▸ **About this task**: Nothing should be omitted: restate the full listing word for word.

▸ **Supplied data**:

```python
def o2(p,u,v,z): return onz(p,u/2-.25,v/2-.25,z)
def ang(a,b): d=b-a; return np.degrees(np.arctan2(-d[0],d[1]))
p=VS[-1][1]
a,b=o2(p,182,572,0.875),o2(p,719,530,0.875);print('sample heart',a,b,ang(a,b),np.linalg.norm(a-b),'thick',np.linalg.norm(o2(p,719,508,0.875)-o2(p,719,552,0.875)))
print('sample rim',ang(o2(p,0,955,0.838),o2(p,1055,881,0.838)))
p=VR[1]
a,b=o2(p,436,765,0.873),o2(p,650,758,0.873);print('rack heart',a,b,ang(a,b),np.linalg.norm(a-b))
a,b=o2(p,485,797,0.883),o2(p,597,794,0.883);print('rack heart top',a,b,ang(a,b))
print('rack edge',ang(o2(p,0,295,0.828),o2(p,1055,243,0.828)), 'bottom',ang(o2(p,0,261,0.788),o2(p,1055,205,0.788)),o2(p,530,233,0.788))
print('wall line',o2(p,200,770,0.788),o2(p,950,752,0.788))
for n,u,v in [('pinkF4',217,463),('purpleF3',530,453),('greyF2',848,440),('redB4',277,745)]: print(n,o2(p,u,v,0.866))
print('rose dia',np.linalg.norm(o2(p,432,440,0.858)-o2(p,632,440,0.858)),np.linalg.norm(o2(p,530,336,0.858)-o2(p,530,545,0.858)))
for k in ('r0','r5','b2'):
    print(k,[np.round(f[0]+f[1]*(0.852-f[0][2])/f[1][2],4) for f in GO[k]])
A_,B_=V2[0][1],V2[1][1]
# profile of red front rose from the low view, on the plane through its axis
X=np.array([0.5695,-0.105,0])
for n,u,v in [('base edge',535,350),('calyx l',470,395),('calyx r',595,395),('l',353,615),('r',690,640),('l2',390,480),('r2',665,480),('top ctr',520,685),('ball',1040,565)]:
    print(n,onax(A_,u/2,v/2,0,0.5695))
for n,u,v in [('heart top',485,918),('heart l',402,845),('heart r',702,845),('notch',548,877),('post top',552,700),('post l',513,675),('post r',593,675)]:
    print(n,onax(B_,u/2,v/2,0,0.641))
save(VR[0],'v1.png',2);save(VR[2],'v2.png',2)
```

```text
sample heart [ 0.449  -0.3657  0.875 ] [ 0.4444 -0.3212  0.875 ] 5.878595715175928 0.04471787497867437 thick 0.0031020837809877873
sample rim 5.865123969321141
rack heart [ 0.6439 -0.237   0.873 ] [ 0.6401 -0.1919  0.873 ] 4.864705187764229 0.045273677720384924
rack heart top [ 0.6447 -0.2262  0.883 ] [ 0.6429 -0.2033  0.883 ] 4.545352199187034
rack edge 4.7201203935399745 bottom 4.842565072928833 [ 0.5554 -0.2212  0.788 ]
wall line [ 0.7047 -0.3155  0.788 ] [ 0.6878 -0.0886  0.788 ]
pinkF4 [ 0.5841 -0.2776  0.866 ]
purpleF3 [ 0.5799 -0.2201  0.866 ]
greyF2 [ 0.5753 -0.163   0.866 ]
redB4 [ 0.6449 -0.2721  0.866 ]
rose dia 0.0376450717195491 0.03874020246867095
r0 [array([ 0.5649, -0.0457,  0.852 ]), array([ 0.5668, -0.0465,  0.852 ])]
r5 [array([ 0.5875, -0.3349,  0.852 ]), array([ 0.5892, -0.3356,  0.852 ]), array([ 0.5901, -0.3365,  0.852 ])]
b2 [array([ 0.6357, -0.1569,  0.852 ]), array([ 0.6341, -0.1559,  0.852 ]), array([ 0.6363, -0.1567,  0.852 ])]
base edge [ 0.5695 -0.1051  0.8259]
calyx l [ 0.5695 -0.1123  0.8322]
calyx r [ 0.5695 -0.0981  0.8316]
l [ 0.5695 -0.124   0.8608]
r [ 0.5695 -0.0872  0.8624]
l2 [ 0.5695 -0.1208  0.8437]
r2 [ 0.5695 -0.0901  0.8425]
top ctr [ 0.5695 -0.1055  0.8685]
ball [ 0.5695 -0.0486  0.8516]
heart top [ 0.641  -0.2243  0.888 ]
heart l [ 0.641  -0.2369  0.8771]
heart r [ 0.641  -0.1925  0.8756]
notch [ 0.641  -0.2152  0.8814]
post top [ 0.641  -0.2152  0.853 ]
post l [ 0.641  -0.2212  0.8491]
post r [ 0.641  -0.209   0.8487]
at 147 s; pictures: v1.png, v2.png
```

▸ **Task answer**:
```python
def o2(p,u,v,z): return onz(p,u/2-.25,v/2-.25,z)
def ang(a,b): d=b-a; return np.degrees(np.arctan2(-d[0],d[1]))
p=VS[-1][1]
a,b=o2(p,182,572,0.875),o2(p,719,530,0.875);print('sample heart',a,b,ang(a,b),np.linalg.norm(a-b),'thick',np.linalg.norm(o2(p,719,508,0.875)-o2(p,719,552,0.875)))
print('sample rim',ang(o2(p,0,955,0.838),o2(p,1055,881,0.838)))
p=VR[1]
a,b=o2(p,436,765,0.873),o2(p,650,758,0.873);print('rack heart',a,b,ang(a,b),np.linalg.norm(a-b))
a,b=o2(p,485,797,0.883),o2(p,597,794,0.883);print('rack heart top',a,b,ang(a,b))
print('rack edge',ang(o2(p,0,295,0.828),o2(p,1055,243,0.828)), 'bottom',ang(o2(p,0,261,0.788),o2(p,1055,205,0.788)),o2(p,530,233,0.788))
print('wall line',o2(p,200,770,0.788),o2(p,950,752,0.788))
for n,u,v in [('pinkF4',217,463),('purpleF3',530,453),('greyF2',848,440),('redB4',277,745)]: print(n,o2(p,u,v,0.866))
print('rose dia',np.linalg.norm(o2(p,432,440,0.858)-o2(p,632,440,0.858)),np.linalg.norm(o2(p,530,336,0.858)-o2(p,530,545,0.858)))
for k in ('r0','r5','b2'):
    print(k,[np.round(f[0]+f[1]*(0.852-f[0][2])/f[1][2],4) for f in GO[k]])
A_,B_=V2[0][1],V2[1][1]
# profile of red front rose from the low view, on the plane through its axis
X=np.array([0.5695,-0.105,0])
for n,u,v in [('base edge',535,350),('calyx l',470,395),('calyx r',595,395),('l',353,615),('r',690,640),('l2',390,480),('r2',665,480),('top ctr',520,685),('ball',1040,565)]:
    print(n,onax(A_,u/2,v/2,0,0.5695))
for n,u,v in [('heart top',485,918),('heart l',402,845),('heart r',702,845),('notch',548,877),('post top',552,700),('post l',513,675),('post r',593,675)]:
    print(n,onax(B_,u/2,v/2,0,0.641))
save(VR[0],'v1.png',2);save(VR[2],'v2.png',2)
```

```text
sample heart [ 0.449  -0.3657  0.875 ] [ 0.4444 -0.3212  0.875 ] 5.878595715175928 0.04471787497867437 thick 0.0031020837809877873
sample rim 5.865123969321141
rack heart [ 0.6439 -0.237   0.873 ] [ 0.6401 -0.1919  0.873 ] 4.864705187764229 0.045273677720384924
rack heart top [ 0.6447 -0.2262  0.883 ] [ 0.6429 -0.2033  0.883 ] 4.545352199187034
rack edge 4.7201203935399745 bottom 4.842565072928833 [ 0.5554 -0.2212  0.788 ]
wall line [ 0.7047 -0.3155  0.788 ] [ 0.6878 -0.0886  0.788 ]
pinkF4 [ 0.5841 -0.2776  0.866 ]
purpleF3 [ 0.5799 -0.2201  0.866 ]
greyF2 [ 0.5753 -0.163   0.866 ]
redB4 [ 0.6449 -0.2721  0.866 ]
rose dia 0.0376450717195491 0.03874020246867095
r0 [array([ 0.5649, -0.0457,  0.852 ]), array([ 0.5668, -0.0465,  0.852 ])]
r5 [array([ 0.5875, -0.3349,  0.852 ]), array([ 0.5892, -0.3356,  0.852 ]), array([ 0.5901, -0.3365,  0.852 ])]
b2 [array([ 0.6357, -0.1569,  0.852 ]), array([ 0.6341, -0.1559,  0.852 ]), array([ 0.6363, -0.1567,  0.852 ])]
base edge [ 0.5695 -0.1051  0.8259]
calyx l [ 0.5695 -0.1123  0.8322]
calyx r [ 0.5695 -0.0981  0.8316]
l [ 0.5695 -0.124   0.8608]
r [ 0.5695 -0.0872  0.8624]
l2 [ 0.5695 -0.1208  0.8437]
r2 [ 0.5695 -0.0901  0.8425]
top ctr [ 0.5695 -0.1055  0.8685]
ball [ 0.5695 -0.0486  0.8516]
heart top [ 0.641  -0.2243  0.888 ]
heart l [ 0.641  -0.2369  0.8771]
heart r [ 0.641  -0.1925  0.8756]
notch [ 0.641  -0.2152  0.8814]
post top [ 0.641  -0.2152  0.853 ]
post l [ 0.641  -0.2212  0.8491]
post r [ 0.641  -0.209   0.8487]
at 147 s; pictures: v1.png, v2.png
```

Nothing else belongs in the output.